A strange novel, otherworldly somehow. It reminds me a bit of Sostiene Pereira in that it an account the story of the main character as recounted by someone to whom the story was told.
It also has an otherworldly mistiness or vagueness in that the instalments of the story are told in a variety of settings and countries around Europe through planned or chance encounters between the narrator and the main character, Austerlitz. The setting are described in minute detail, from train stations to seedy cafes.
At the core is the story of the young Jewish children who were sent by their parents to England from Germany in 1938 or 1939 to save them from the coming disaster. Obviously, many of these children were never able to be reunited with their families. Some, like Austerlitz, retained only the vaguest of memories of their origins and grew up not even knowing they were Jewish.
The story is Austerlitz's slow descent into a form of nervous collapse essentially due to a rootlessness and emotional disengagement, and then the slow discovery of something of his origins, his family's past and the source of some of the strange images and pictures he carried in his mind from his early childhood.

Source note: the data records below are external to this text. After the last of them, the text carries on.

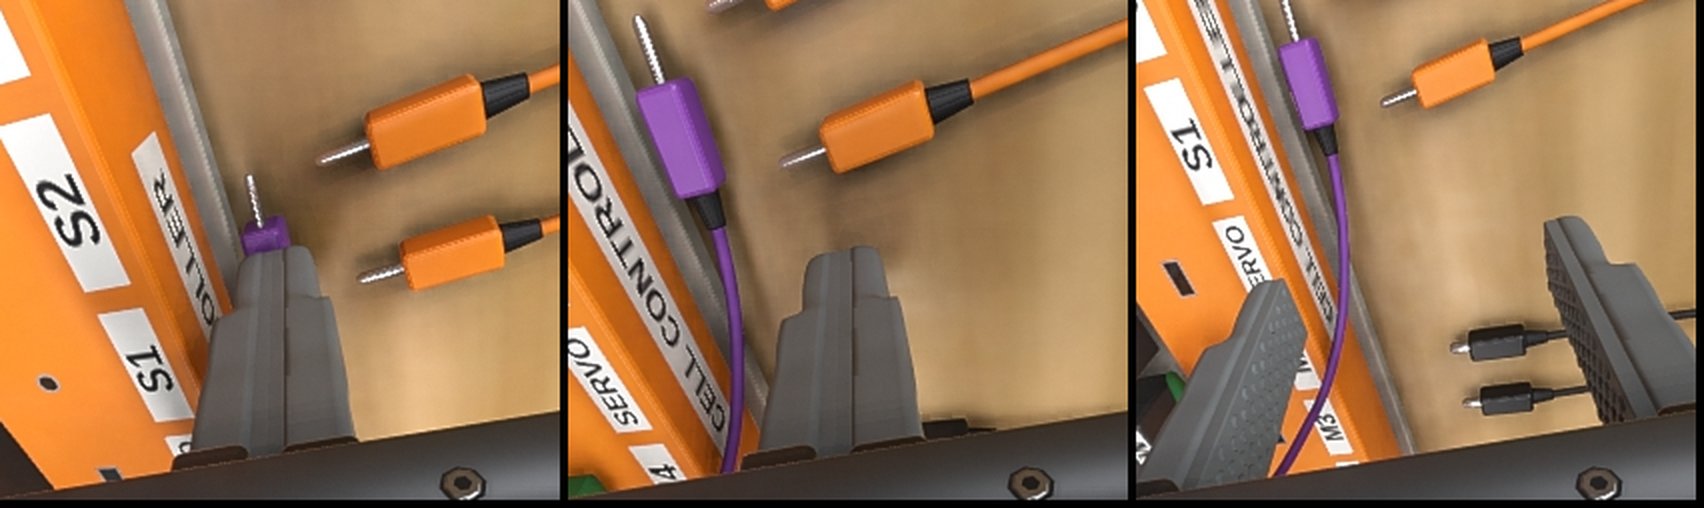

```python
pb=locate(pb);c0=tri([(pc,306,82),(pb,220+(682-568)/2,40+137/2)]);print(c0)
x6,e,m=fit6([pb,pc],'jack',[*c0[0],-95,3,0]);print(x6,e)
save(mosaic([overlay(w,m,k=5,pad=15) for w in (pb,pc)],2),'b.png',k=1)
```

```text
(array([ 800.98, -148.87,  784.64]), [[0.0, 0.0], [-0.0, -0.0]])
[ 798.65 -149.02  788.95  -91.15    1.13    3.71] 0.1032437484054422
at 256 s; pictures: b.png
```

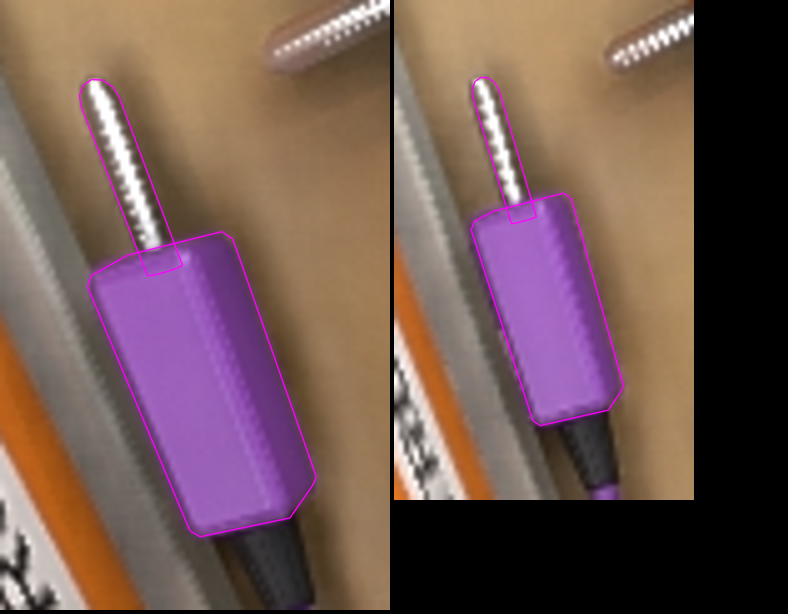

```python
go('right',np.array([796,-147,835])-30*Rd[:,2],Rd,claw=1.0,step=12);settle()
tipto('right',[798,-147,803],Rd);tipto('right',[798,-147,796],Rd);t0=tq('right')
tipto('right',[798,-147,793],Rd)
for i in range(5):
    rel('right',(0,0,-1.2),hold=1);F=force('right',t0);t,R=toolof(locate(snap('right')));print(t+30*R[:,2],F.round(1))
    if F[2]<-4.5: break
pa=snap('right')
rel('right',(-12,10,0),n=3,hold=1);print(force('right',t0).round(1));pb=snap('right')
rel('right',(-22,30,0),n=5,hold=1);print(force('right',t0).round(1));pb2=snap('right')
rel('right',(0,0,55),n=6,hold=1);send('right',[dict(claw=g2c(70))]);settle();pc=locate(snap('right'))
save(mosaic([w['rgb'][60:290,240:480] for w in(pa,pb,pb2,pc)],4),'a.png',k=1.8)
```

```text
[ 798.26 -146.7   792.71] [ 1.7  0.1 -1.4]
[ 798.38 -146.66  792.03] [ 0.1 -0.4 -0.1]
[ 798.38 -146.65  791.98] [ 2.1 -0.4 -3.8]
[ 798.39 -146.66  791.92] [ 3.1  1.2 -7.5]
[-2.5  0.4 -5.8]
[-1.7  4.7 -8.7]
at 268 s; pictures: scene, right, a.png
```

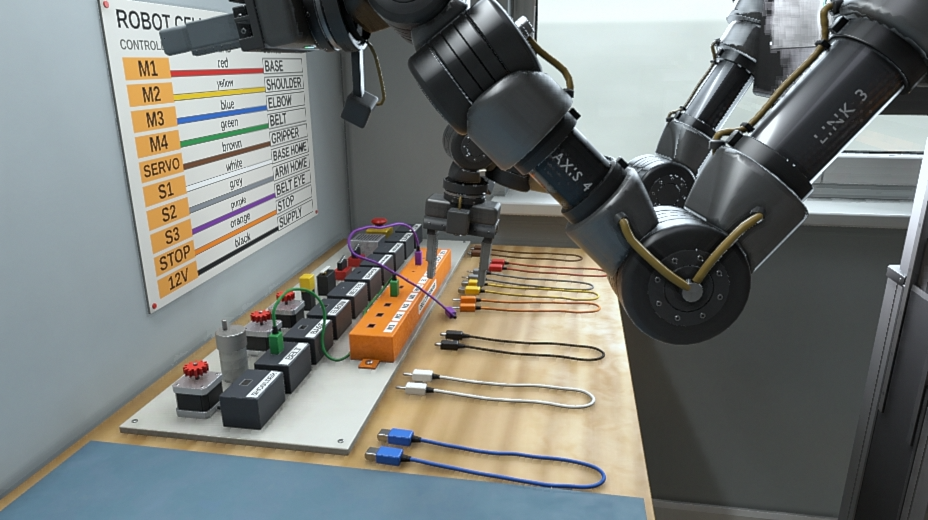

There is also the idea of moving through a world where so much of your own history and culture have been erased. (Funnily enough, Palestinians could say the same about their own homeland with the deliberate Israeli policy of destroying all remains of villages. Also Armenians as Turkey has pursued the same policy. And the Balkans where each group tries to write the other out of its territorial history. It is a form of public psychological disturbance or madness.)
A bit hard to get into at first as it is slow, but worth it.